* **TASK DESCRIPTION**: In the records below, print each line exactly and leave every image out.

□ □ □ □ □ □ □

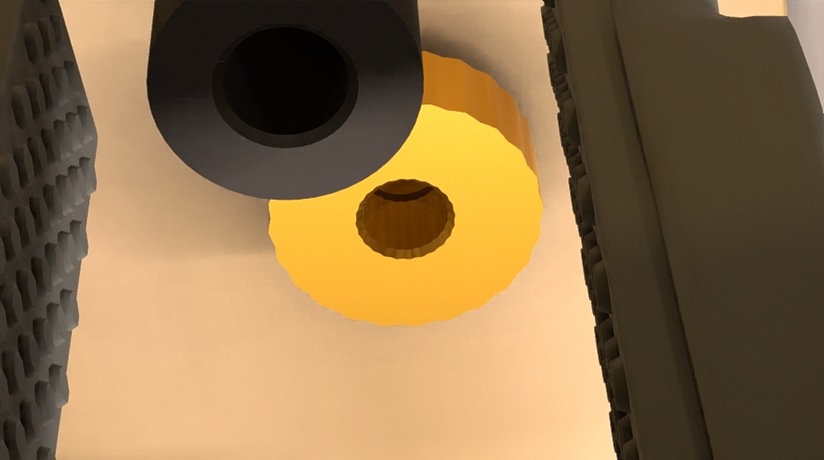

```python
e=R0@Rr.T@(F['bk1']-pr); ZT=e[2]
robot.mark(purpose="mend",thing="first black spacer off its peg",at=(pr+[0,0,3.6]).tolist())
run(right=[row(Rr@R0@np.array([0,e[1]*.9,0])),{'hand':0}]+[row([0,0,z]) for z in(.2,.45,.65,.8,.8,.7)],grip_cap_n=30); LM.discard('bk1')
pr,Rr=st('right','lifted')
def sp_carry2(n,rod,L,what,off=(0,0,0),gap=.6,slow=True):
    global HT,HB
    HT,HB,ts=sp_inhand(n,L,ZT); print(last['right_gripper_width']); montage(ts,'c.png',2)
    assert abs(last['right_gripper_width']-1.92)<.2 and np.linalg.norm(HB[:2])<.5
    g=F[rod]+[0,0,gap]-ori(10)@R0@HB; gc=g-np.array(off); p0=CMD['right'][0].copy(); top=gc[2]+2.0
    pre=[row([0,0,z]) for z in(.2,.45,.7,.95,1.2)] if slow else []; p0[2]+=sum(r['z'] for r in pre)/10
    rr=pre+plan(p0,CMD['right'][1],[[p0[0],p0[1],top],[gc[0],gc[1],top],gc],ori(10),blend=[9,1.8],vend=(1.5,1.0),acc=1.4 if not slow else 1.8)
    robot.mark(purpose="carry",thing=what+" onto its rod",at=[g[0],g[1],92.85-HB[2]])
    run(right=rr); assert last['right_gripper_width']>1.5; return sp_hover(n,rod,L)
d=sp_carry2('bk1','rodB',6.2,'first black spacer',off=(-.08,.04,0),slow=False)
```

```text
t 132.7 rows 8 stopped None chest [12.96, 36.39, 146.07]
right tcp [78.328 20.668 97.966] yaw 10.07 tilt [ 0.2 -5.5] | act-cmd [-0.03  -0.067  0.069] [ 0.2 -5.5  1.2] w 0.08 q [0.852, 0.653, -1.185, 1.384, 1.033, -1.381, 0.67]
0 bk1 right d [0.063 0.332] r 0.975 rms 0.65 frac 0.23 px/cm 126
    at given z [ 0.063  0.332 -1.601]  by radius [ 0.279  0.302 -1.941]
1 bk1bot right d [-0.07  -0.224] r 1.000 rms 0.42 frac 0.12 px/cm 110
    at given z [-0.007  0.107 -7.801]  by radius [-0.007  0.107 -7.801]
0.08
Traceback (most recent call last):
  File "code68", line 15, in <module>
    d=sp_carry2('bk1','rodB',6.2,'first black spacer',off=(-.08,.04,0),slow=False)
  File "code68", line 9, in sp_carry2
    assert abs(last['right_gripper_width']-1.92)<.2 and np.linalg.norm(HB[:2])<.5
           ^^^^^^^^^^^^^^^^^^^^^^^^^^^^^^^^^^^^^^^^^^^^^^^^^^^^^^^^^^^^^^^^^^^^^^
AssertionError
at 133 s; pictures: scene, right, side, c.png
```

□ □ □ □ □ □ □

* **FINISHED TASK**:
```python
e=R0@Rr.T@(F['bk1']-pr); ZT=e[2]
robot.mark(purpose="mend",thing="first black spacer off its peg",at=(pr+[0,0,3.6]).tolist())
run(right=[row(Rr@R0@np.array([0,e[1]*.9,0])),{'hand':0}]+[row([0,0,z]) for z in(.2,.45,.65,.8,.8,.7)],grip_cap_n=30); LM.discard('bk1')
pr,Rr=st('right','lifted')
def sp_carry2(n,rod,L,what,off=(0,0,0),gap=.6,slow=True):
    global HT,HB
    HT,HB,ts=sp_inhand(n,L,ZT); print(last['right_gripper_width']); montage(ts,'c.png',2)
    assert abs(last['right_gripper_width']-1.92)<.2 and np.linalg.norm(HB[:2])<.5
    g=F[rod]+[0,0,gap]-ori(10)@R0@HB; gc=g-np.array(off); p0=CMD['right'][0].copy(); top=gc[2]+2.0
    pre=[row([0,0,z]) for z in(.2,.45,.7,.95,1.2)] if slow else []; p0[2]+=sum(r['z'] for r in pre)/10
    rr=pre+plan(p0,CMD['right'][1],[[p0[0],p0[1],top],[gc[0],gc[1],top],gc],ori(10),blend=[9,1.8],vend=(1.5,1.0),acc=1.4 if not slow else 1.8)
    robot.mark(purpose="carry",thing=what+" onto its rod",at=[g[0],g[1],92.85-HB[2]])
    run(right=rr); assert last['right_gripper_width']>1.5; return sp_hover(n,rod,L)
d=sp_carry2('bk1','rodB',6.2,'first black spacer',off=(-.08,.04,0),slow=False)
```

```text
t 132.7 rows 8 stopped None chest [12.96, 36.39, 146.07]
right tcp [78.328 20.668 97.966] yaw 10.07 tilt [ 0.2 -5.5] | act-cmd [-0.03  -0.067  0.069] [ 0.2 -5.5  1.2] w 0.08 q [0.852, 0.653, -1.185, 1.384, 1.033, -1.381, 0.67]
0 bk1 right d [0.063 0.332] r 0.975 rms 0.65 frac 0.23 px/cm 126
    at given z [ 0.063  0.332 -1.601]  by radius [ 0.279  0.302 -1.941]
1 bk1bot right d [-0.07  -0.224] r 1.000 rms 0.42 frac 0.12 px/cm 110
    at given z [-0.007  0.107 -7.801]  by radius [-0.007  0.107 -7.801]
0.08
Traceback (most recent call last):
  File "code68", line 15, in <module>
    d=sp_carry2('bk1','rodB',6.2,'first black spacer',off=(-.08,.04,0),slow=False)
  File "code68", line 9, in sp_carry2
    assert abs(last['right_gripper_width']-1.92)<.2 and np.linalg.norm(HB[:2])<.5
           ^^^^^^^^^^^^^^^^^^^^^^^^^^^^^^^^^^^^^^^^^^^^^^^^^^^^^^^^^^^^^^^^^^^^^^
AssertionError
at 133 s; pictures: scene, right, side, c.png
```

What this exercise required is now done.